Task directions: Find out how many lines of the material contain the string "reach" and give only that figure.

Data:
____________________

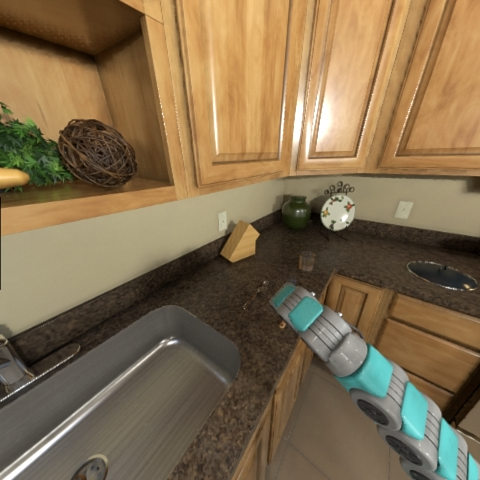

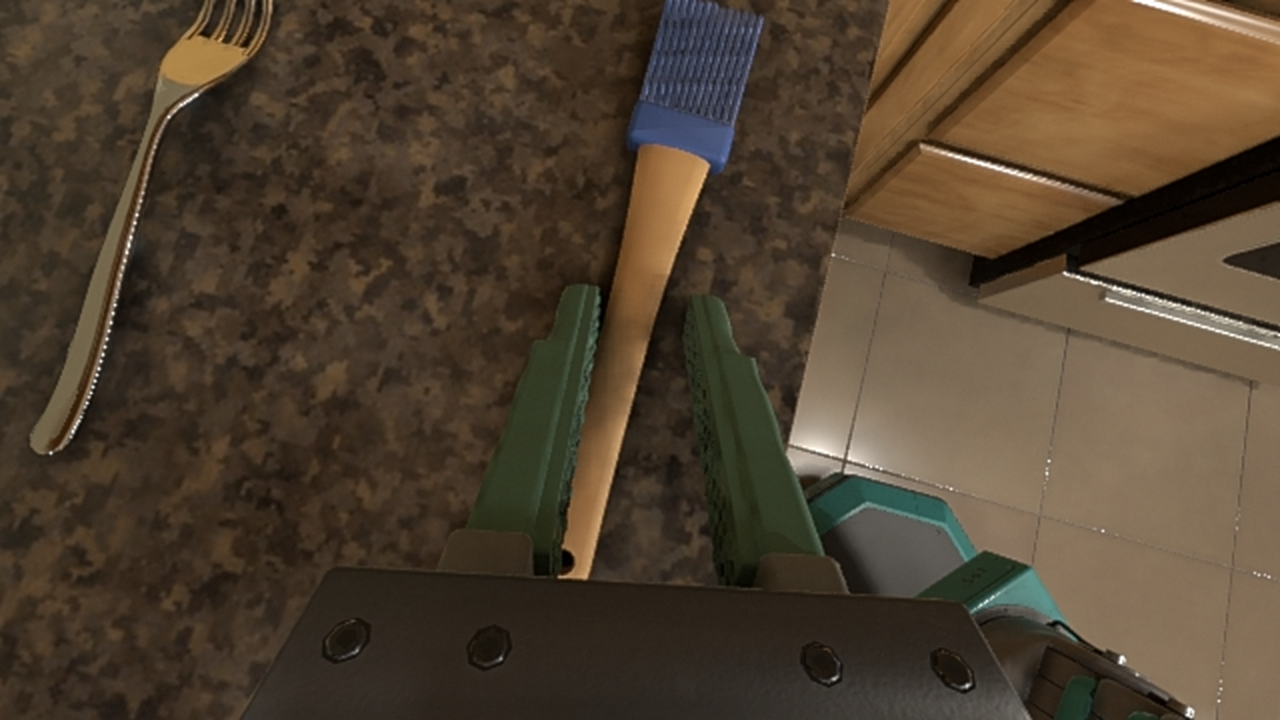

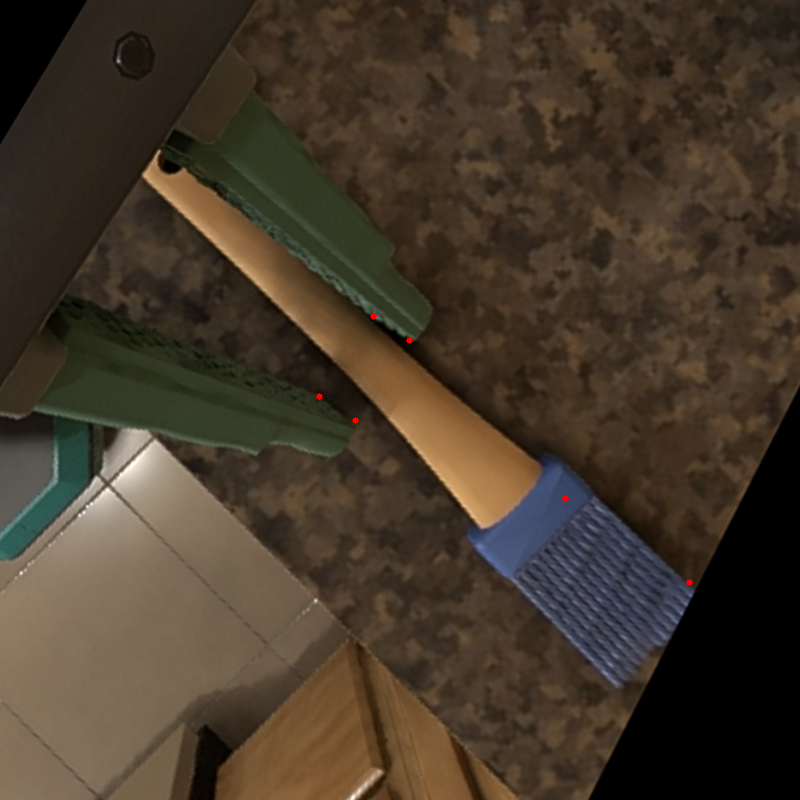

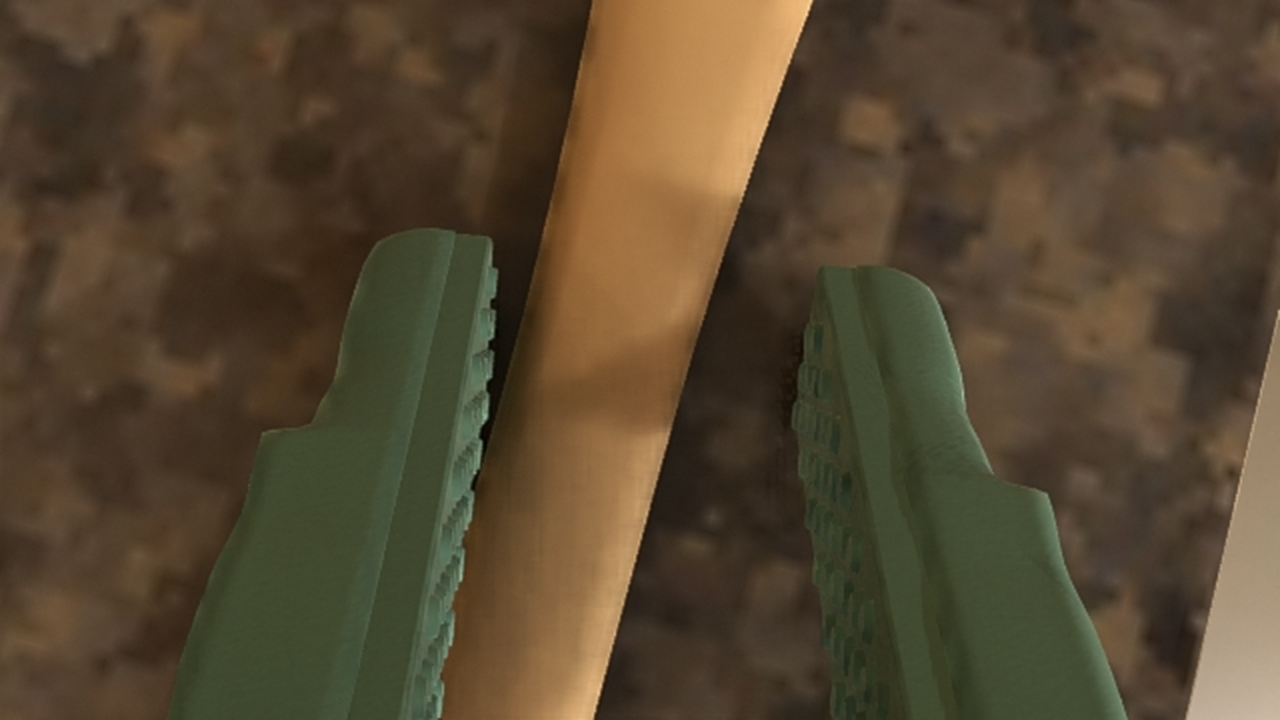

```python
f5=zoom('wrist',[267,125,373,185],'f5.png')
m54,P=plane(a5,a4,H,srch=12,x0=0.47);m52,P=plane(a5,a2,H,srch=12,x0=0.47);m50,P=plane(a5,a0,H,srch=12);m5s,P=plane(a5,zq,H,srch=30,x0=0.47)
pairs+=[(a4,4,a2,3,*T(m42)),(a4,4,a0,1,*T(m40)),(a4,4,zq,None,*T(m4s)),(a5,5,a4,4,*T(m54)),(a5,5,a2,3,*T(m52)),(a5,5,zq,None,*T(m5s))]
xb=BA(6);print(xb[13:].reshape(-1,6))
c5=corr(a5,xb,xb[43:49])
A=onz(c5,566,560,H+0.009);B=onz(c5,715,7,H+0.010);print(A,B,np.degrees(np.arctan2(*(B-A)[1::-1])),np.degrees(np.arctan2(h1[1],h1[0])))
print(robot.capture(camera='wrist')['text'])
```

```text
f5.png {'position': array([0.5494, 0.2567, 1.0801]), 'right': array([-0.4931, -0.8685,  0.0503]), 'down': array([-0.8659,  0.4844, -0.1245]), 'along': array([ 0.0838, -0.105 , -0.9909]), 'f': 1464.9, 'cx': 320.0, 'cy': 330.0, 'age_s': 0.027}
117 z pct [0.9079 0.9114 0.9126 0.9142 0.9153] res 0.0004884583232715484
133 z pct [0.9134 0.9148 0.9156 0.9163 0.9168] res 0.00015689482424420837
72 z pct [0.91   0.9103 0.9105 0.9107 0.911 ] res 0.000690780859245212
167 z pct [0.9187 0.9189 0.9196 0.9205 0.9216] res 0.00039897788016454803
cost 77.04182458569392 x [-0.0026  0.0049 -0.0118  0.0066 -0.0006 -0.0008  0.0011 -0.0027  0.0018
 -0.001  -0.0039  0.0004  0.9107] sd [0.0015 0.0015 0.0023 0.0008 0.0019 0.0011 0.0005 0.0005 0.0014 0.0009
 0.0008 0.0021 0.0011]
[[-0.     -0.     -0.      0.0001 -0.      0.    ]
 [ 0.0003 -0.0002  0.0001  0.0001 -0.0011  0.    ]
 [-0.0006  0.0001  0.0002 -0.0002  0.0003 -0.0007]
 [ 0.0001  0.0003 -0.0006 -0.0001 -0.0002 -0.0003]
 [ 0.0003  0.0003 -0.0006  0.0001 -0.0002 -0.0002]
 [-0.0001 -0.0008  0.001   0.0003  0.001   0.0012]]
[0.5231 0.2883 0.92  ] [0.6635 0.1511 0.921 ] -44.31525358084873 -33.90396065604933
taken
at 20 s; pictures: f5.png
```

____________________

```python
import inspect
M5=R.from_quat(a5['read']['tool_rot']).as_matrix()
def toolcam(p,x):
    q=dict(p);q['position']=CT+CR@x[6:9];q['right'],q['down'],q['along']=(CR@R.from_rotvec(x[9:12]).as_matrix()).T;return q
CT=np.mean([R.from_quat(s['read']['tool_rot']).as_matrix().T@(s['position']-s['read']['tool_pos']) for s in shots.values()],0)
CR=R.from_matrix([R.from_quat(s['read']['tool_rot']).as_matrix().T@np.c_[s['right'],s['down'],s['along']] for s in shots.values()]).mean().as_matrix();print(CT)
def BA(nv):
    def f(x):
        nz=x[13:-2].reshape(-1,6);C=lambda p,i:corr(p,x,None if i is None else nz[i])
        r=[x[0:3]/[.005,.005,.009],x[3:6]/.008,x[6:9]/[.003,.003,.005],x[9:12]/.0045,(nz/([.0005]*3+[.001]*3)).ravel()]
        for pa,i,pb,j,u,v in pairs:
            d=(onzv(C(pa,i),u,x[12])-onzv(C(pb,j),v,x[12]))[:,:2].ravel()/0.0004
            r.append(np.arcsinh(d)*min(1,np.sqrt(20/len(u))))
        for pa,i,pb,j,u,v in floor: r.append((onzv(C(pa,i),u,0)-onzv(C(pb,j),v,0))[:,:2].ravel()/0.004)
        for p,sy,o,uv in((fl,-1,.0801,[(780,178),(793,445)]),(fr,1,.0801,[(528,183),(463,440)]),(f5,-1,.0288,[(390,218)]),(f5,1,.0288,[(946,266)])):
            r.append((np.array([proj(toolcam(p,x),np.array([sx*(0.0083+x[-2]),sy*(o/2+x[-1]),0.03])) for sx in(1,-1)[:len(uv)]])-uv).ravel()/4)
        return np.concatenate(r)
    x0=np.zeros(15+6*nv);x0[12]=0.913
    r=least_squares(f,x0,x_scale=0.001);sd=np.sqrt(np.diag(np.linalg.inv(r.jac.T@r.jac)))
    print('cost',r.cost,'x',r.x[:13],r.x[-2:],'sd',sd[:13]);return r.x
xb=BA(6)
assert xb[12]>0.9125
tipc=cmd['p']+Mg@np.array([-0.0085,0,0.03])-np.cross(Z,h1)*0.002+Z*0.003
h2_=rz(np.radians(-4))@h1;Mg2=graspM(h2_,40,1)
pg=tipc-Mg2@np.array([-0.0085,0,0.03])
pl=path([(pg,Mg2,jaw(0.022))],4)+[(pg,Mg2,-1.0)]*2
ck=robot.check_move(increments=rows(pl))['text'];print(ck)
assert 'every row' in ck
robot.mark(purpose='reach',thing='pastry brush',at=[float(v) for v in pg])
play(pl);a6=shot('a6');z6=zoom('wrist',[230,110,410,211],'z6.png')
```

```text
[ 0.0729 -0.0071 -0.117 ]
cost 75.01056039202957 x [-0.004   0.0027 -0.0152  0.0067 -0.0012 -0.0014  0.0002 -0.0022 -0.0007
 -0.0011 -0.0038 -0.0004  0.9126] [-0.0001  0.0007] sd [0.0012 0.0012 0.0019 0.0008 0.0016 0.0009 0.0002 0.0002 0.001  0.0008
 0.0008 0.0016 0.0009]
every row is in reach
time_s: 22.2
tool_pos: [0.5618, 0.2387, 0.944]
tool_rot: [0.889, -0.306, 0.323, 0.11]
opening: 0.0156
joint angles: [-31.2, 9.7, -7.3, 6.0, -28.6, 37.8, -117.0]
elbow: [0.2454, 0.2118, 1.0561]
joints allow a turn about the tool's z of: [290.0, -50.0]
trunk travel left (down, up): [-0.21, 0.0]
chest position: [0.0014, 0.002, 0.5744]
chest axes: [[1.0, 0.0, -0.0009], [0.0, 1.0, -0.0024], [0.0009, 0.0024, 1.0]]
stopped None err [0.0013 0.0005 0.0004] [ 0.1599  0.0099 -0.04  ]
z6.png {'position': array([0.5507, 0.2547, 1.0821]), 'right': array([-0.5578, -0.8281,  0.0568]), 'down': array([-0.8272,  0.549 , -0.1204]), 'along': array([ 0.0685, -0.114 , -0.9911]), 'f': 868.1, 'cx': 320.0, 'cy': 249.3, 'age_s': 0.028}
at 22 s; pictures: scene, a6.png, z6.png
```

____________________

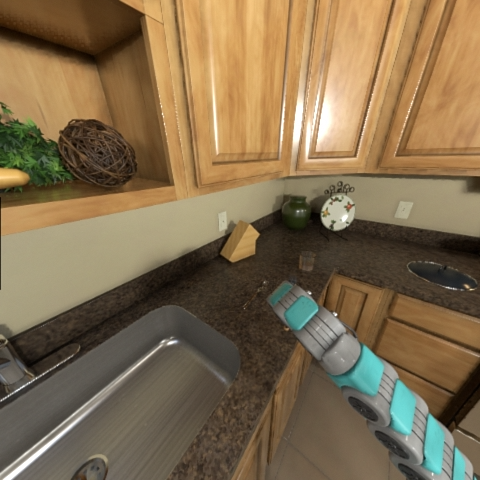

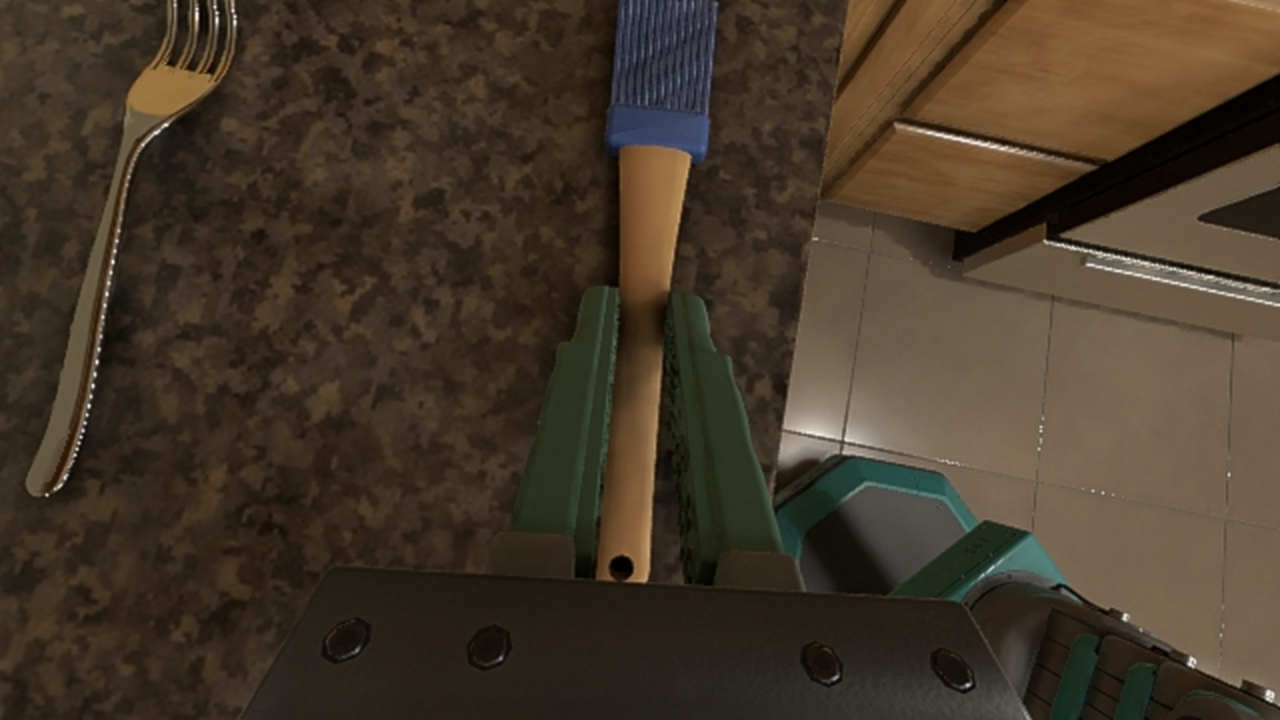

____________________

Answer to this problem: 2